Natanya Ann Pulley teaches creative writing and literature at Colorado College and was the guest editor for Black Candies: Gross and Unlikeable.

The 7th Man by Melanie Rae Thon

I read a lot of innovative fiction and often forget that the reason others do not is because it tends to push readers away rather than draw them in. For me, innovative fiction engages the puzzle-solving side of my brain. I want to put things together, make connections, and leap through word, character, and story architectures that seem impossible. Not every reader enjoys this type of reading and I certainly don’t only read experimental works, but I find them soothing (even when they are just a plain mess) because they reflect my experience–I’m just a being sorting through images, text, moments, and drawing conclusions and hopes and calling myself a name. When I introduced The 7th Man to my students this year, I was expecting the same discussions about what makes story and character, and how we read through the gaps and gutters even in so-called traditional or conventional writing. I hoped my students would walk away with a new ear towards poetic novellas (and Thon’s exquisite lines), the use of echoes and returns in fiction, and characters as quantum equations and not sums of data. And, of course, I wanted them to encounter a perspective on capital punishment. Instead, they fell hard for this novella (and I along with them as I often do). Sometimes when I’m searching for adventure in my reading–when I crave the type of line that speaks to my senses or the narrative construction that is as unexpected as it is expected, I forget to feed all of my heart. But The 7th Man doesn’t ignore the very heart of why we read or why we need other human’s stories as it gracefully moves through life ephemeral and liminal and raw.
–Natanya Ann Pulley


Adrian Van Young is the author of The Man Who Noticed Everything, a collection of stories, and Shadows in Summerland, a novel. Adrian recently read with us at our inaugural Foundry reading series this April. 

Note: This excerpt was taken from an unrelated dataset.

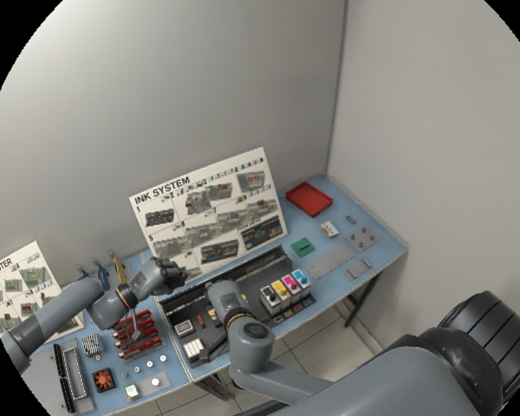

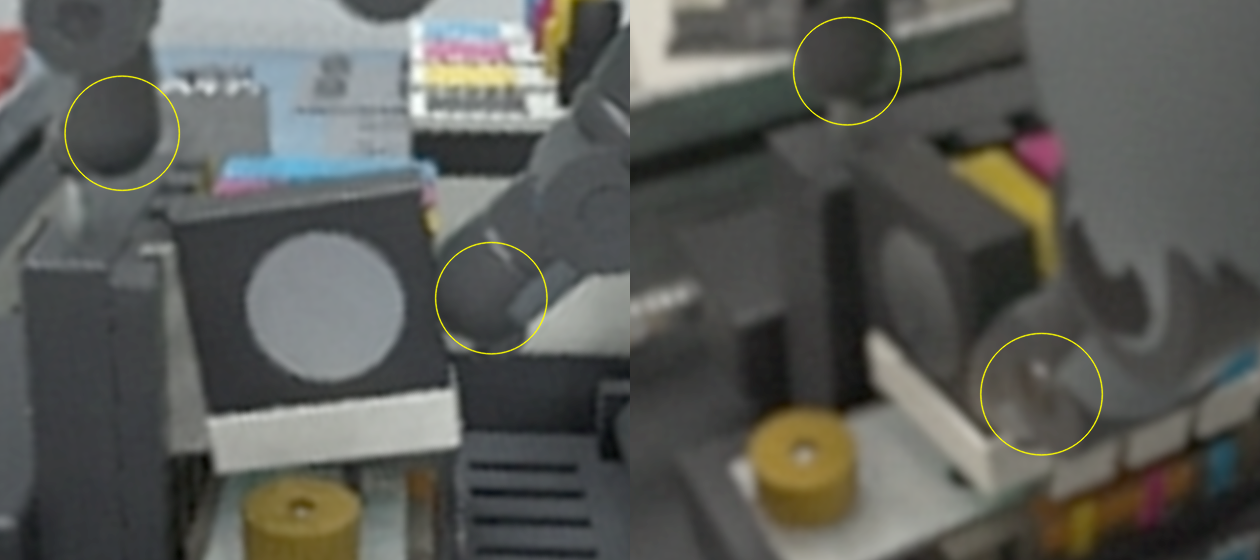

Elizabeth Hand’s Generation Loss–the first novel in her wild, disquieting Cass Neary series–was my favorite read of 2016. It takes the sub-genre of the anti-hero mystery procedural and turns it completely on its head, subverting the reader’s expectations at every turn with wry anticlimaxes, picaresque plot devices and hints of the supernatural. Plus, it’s steeped indelibly in the culture and music of American punk. I first picked up Hand’s novel, and then read the successive installments, Available Dark and Hard Light in quick succession, because I’m writing an anti-hero mystery procedural steeped in the culture and music of American punk of my own; Hand’s books boasted these and many more thematic crossovers. Moreover, I’d been hearing wonderful things about Hand for years as a writer who delights in the sheer variety of literature, slipping effortlessly between genres in nearly every project she undertakes. Needless to say, I was not disappointed. Generation Loss is the best literary thriller I’ve read in many, many years.
–Adrian Van Young

Skyler McCurine is a personal stylist, public speaker, wonder woman and founder of Le Red Balloon, and a So Say We All contributor and producer.

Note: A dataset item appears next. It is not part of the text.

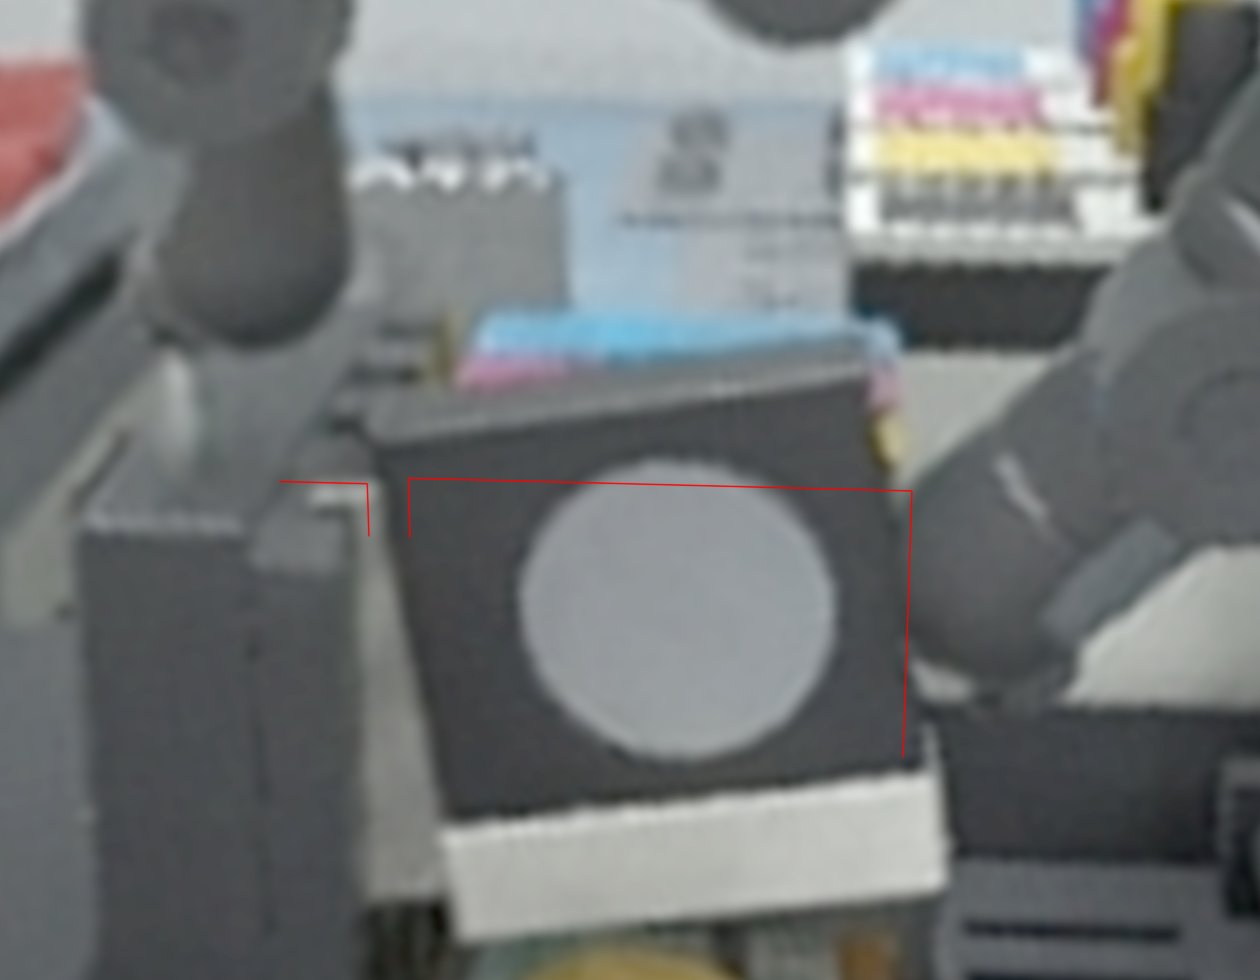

I consider myself to be a conscious, woke ass Queen and yet, in some ways I willingly participate in my own persecution and marginalization; some of the choices, ideas, thoughts I’ve grown up understanding as “truth” are really misogyny in action. This book was an invitation into truth, myself, and allowed me to question and critique femininity to write womanhood for myself. Caitlin Moran’s book, How to Be a Woman made me look at everything from waxing and Botox to abortion and my obsession with fatness (and why do I fear that word worse than any other). She writes the truth, the real of it, for her and in turn gives permission and freedom to anyone who reads it.
–Skyler McCurine

Tenley Lozano spent five years as an officer in the US Coast Guard. Her writing has appeared on the War Horse website, in O-Dark Thirty, and in our anthology Incoming: Veteran Writers on Returning Home.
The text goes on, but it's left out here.